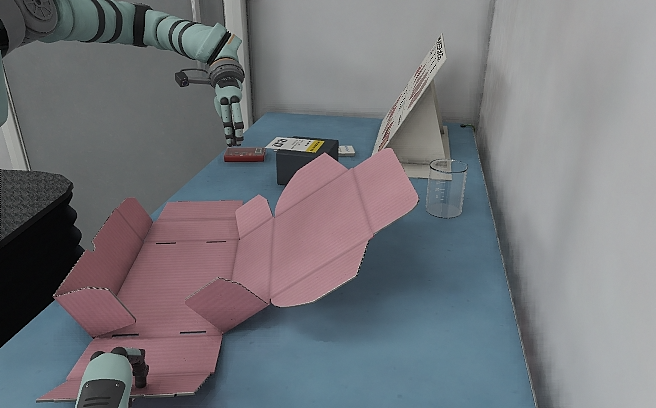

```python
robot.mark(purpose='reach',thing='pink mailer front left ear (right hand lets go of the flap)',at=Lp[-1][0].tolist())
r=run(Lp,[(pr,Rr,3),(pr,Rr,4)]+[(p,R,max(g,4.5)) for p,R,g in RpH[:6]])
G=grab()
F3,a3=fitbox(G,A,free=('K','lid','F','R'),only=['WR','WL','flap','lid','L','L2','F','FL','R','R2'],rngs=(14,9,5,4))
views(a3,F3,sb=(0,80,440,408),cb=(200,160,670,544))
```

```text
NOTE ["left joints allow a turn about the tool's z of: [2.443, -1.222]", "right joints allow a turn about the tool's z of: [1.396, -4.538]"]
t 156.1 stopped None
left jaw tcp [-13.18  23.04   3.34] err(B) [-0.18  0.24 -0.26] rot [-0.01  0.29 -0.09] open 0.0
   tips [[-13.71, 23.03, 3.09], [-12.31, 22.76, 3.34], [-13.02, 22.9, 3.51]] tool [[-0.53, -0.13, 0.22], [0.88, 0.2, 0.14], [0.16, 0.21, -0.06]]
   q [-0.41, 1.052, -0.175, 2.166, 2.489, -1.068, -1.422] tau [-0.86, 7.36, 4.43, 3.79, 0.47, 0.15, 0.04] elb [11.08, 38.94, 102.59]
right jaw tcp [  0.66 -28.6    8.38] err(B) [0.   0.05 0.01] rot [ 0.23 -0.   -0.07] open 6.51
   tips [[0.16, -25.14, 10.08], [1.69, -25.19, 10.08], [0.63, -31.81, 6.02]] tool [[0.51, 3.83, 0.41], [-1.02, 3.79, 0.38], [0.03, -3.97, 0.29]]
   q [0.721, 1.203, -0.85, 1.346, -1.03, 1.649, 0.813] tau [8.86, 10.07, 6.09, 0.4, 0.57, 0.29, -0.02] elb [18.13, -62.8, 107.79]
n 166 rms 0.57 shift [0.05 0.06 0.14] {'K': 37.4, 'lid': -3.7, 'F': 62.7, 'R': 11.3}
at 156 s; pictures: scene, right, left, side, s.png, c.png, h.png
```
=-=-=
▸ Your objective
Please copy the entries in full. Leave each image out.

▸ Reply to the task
```python
robot.mark(purpose='reach',thing='pink mailer front left ear (right hand lets go of the flap)',at=Lp[-1][0].tolist())
r=run(Lp,[(pr,Rr,3),(pr,Rr,4)]+[(p,R,max(g,4.5)) for p,R,g in RpH[:6]])
G=grab()
F3,a3=fitbox(G,A,free=('K','lid','F','R'),only=['WR','WL','flap','lid','L','L2','F','FL','R','R2'],rngs=(14,9,5,4))
views(a3,F3,sb=(0,80,440,408),cb=(200,160,670,544))
```

```text
NOTE ["left joints allow a turn about the tool's z of: [2.443, -1.222]", "right joints allow a turn about the tool's z of: [1.396, -4.538]"]
t 156.1 stopped None
left jaw tcp [-13.18  23.04   3.34] err(B) [-0.18  0.24 -0.26] rot [-0.01  0.29 -0.09] open 0.0
   tips [[-13.71, 23.03, 3.09], [-12.31, 22.76, 3.34], [-13.02, 22.9, 3.51]] tool [[-0.53, -0.13, 0.22], [0.88, 0.2, 0.14], [0.16, 0.21, -0.06]]
   q [-0.41, 1.052, -0.175, 2.166, 2.489, -1.068, -1.422] tau [-0.86, 7.36, 4.43, 3.79, 0.47, 0.15, 0.04] elb [11.08, 38.94, 102.59]
right jaw tcp [  0.66 -28.6    8.38] err(B) [0.   0.05 0.01] rot [ 0.23 -0.   -0.07] open 6.51
   tips [[0.16, -25.14, 10.08], [1.69, -25.19, 10.08], [0.63, -31.81, 6.02]] tool [[0.51, 3.83, 0.41], [-1.02, 3.79, 0.38], [0.03, -3.97, 0.29]]
   q [0.721, 1.203, -0.85, 1.346, -1.03, 1.649, 0.813] tau [8.86, 10.07, 6.09, 0.4, 0.57, 0.29, -0.02] elb [18.13, -62.8, 107.79]
n 166 rms 0.57 shift [0.05 0.06 0.14] {'K': 37.4, 'lid': -3.7, 'F': 62.7, 'R': 11.3}
at 156 s; pictures: scene, right, left, side, s.png, c.png, h.png
```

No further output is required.